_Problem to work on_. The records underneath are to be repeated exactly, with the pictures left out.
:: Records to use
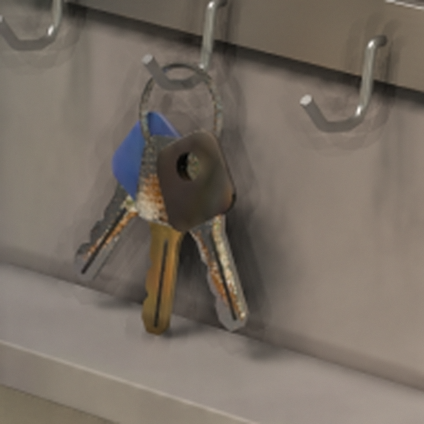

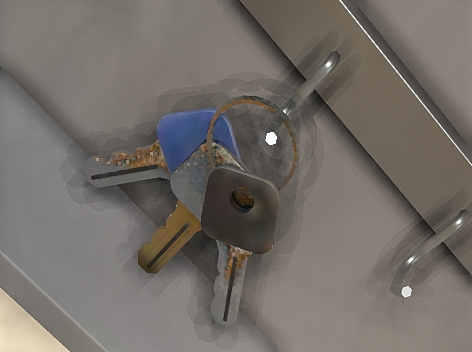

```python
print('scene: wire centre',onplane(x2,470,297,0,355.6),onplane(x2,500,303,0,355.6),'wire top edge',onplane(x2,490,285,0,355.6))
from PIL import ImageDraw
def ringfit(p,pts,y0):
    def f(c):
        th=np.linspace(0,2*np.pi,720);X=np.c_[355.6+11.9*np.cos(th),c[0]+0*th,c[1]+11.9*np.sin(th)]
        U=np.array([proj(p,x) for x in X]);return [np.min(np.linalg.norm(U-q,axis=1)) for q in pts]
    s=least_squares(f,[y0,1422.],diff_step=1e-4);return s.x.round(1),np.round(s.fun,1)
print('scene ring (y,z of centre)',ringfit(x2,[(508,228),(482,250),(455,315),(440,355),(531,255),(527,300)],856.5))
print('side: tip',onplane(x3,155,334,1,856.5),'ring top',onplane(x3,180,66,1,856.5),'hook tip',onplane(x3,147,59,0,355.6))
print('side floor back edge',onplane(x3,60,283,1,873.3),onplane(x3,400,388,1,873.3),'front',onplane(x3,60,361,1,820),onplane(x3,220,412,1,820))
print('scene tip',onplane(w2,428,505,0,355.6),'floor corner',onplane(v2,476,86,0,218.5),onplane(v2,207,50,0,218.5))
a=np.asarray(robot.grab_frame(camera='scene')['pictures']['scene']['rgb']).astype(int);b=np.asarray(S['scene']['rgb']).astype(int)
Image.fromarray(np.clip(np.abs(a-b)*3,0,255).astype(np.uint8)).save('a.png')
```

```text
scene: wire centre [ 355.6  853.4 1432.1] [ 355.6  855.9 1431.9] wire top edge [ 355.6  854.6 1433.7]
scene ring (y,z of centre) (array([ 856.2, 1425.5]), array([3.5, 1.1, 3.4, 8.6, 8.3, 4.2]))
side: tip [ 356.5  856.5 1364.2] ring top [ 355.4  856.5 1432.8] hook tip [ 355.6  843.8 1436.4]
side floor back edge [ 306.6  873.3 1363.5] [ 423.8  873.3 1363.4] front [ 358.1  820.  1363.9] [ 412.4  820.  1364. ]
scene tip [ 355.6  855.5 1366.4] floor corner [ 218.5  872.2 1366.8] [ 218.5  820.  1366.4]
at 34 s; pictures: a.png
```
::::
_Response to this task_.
```python
print('scene: wire centre',onplane(x2,470,297,0,355.6),onplane(x2,500,303,0,355.6),'wire top edge',onplane(x2,490,285,0,355.6))
from PIL import ImageDraw
def ringfit(p,pts,y0):
    def f(c):
        th=np.linspace(0,2*np.pi,720);X=np.c_[355.6+11.9*np.cos(th),c[0]+0*th,c[1]+11.9*np.sin(th)]
        U=np.array([proj(p,x) for x in X]);return [np.min(np.linalg.norm(U-q,axis=1)) for q in pts]
    s=least_squares(f,[y0,1422.],diff_step=1e-4);return s.x.round(1),np.round(s.fun,1)
print('scene ring (y,z of centre)',ringfit(x2,[(508,228),(482,250),(455,315),(440,355),(531,255),(527,300)],856.5))
print('side: tip',onplane(x3,155,334,1,856.5),'ring top',onplane(x3,180,66,1,856.5),'hook tip',onplane(x3,147,59,0,355.6))
print('side floor back edge',onplane(x3,60,283,1,873.3),onplane(x3,400,388,1,873.3),'front',onplane(x3,60,361,1,820),onplane(x3,220,412,1,820))
print('scene tip',onplane(w2,428,505,0,355.6),'floor corner',onplane(v2,476,86,0,218.5),onplane(v2,207,50,0,218.5))
a=np.asarray(robot.grab_frame(camera='scene')['pictures']['scene']['rgb']).astype(int);b=np.asarray(S['scene']['rgb']).astype(int)
Image.fromarray(np.clip(np.abs(a-b)*3,0,255).astype(np.uint8)).save('a.png')
```

```text
scene: wire centre [ 355.6  853.4 1432.1] [ 355.6  855.9 1431.9] wire top edge [ 355.6  854.6 1433.7]
scene ring (y,z of centre) (array([ 856.2, 1425.5]), array([3.5, 1.1, 3.4, 8.6, 8.3, 4.2]))
side: tip [ 356.5  856.5 1364.2] ring top [ 355.4  856.5 1432.8] hook tip [ 355.6  843.8 1436.4]
side floor back edge [ 306.6  873.3 1363.5] [ 423.8  873.3 1363.4] front [ 358.1  820.  1363.9] [ 412.4  820.  1364. ]
scene tip [ 355.6  855.5 1366.4] floor corner [ 218.5  872.2 1366.8] [ 218.5  820.  1366.4]
at 34 s; pictures: a.png
```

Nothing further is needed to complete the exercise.